Memory and transition

I drove up to Columbia last weekend to be in a best friend’s wedding, scooting out of work early Friday afternoon to  drive across Missouri in a car with no air conditioning. I pulled into the rehearsal  just in time to throw on a dress and line up to run through the ceremony, laughing at the groomsmen’s antics all the way up and down the aisle.

My best friends were there, the five of us who lived together for four years reunited for the first time since Katie got married a week after graduation. This was the last time in our foreseeable plans for all of us to be together at once. At the rehearsal dinner, we swapped stories about our lives and marveled at how good the potatoes were. Then we stayed up late talking about how much we missed each other and recounting old memories .

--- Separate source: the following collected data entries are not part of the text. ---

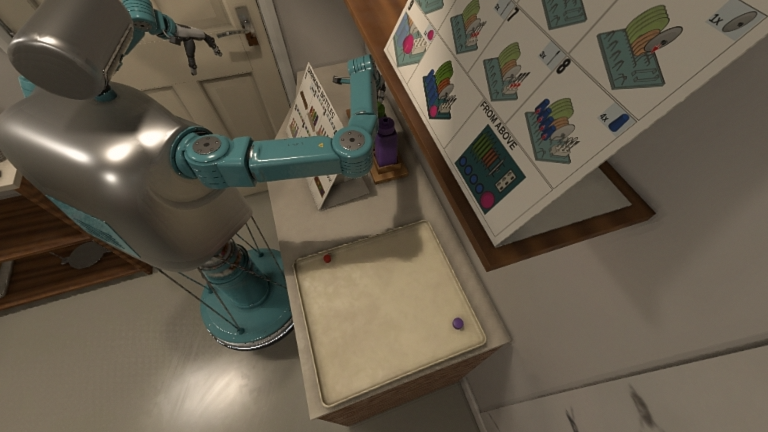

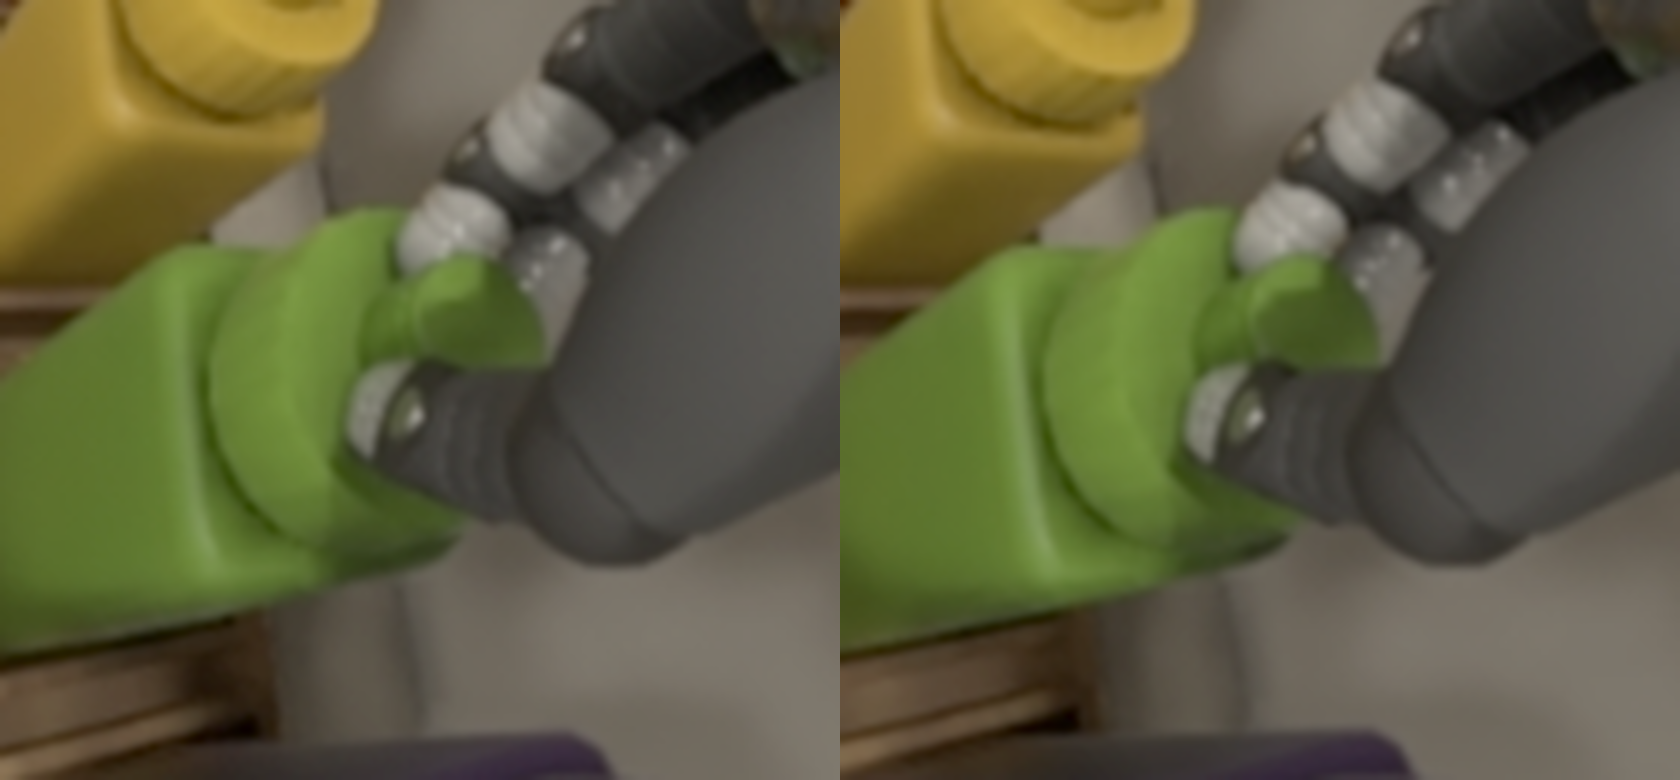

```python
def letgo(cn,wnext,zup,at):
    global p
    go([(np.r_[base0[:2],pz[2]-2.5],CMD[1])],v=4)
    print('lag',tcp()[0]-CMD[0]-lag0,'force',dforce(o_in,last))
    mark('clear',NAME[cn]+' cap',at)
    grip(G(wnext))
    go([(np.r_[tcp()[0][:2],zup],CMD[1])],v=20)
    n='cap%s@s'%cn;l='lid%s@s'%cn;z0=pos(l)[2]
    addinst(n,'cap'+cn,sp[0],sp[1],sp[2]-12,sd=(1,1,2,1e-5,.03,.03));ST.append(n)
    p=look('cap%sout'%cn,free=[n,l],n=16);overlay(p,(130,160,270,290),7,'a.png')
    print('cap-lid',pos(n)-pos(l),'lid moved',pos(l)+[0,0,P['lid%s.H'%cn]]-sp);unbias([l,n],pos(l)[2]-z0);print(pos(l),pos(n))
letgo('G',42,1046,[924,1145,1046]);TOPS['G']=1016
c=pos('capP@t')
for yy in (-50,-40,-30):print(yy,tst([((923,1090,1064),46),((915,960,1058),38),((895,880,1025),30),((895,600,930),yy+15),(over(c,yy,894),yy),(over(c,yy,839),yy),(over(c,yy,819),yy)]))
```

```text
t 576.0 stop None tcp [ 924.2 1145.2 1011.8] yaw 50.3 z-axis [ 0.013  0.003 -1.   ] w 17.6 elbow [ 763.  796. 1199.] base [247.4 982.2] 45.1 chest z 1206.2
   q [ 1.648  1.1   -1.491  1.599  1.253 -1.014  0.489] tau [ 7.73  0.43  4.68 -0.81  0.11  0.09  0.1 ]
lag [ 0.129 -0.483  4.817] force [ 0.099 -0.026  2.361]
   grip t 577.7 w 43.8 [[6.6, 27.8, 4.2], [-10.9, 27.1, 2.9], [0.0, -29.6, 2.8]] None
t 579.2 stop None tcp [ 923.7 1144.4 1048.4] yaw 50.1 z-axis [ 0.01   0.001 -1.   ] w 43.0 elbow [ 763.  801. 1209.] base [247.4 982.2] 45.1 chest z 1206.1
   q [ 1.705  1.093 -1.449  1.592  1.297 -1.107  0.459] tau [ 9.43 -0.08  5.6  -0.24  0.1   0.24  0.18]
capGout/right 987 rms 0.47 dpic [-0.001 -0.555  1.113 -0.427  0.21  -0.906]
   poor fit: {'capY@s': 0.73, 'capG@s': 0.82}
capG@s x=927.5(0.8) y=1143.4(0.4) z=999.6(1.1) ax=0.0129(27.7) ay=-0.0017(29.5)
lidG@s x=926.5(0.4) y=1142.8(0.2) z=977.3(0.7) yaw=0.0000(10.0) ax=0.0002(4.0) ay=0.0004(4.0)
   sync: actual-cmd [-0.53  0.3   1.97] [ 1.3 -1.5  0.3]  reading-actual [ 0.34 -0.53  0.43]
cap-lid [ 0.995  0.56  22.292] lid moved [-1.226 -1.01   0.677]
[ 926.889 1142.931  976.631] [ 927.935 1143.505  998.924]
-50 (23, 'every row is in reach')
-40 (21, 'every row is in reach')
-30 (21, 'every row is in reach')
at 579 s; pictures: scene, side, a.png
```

Saturday was wedding day, and we spent the morning setting out tablecloths and placing decorations. We drove back and forth across town, grabbing lunch and stopping by the house and heading to the church. We listened to that new Taylor Swift single way too many times. We spent a good hour in the church bathroom doing our hair and makeup (by which I mean my friends had to do my hair because I’m clueless with a curling iron).

Finally, we stood at the front of the sanctuary. We sang along with the band and grinned and cried and shouted the “da-da das” in “I’m Gonna Be (500 Miles)” from the back of the church after the recessional. We ate barbecue in the park, then we danced until we were drenched in sweat and ready to collapse into bed.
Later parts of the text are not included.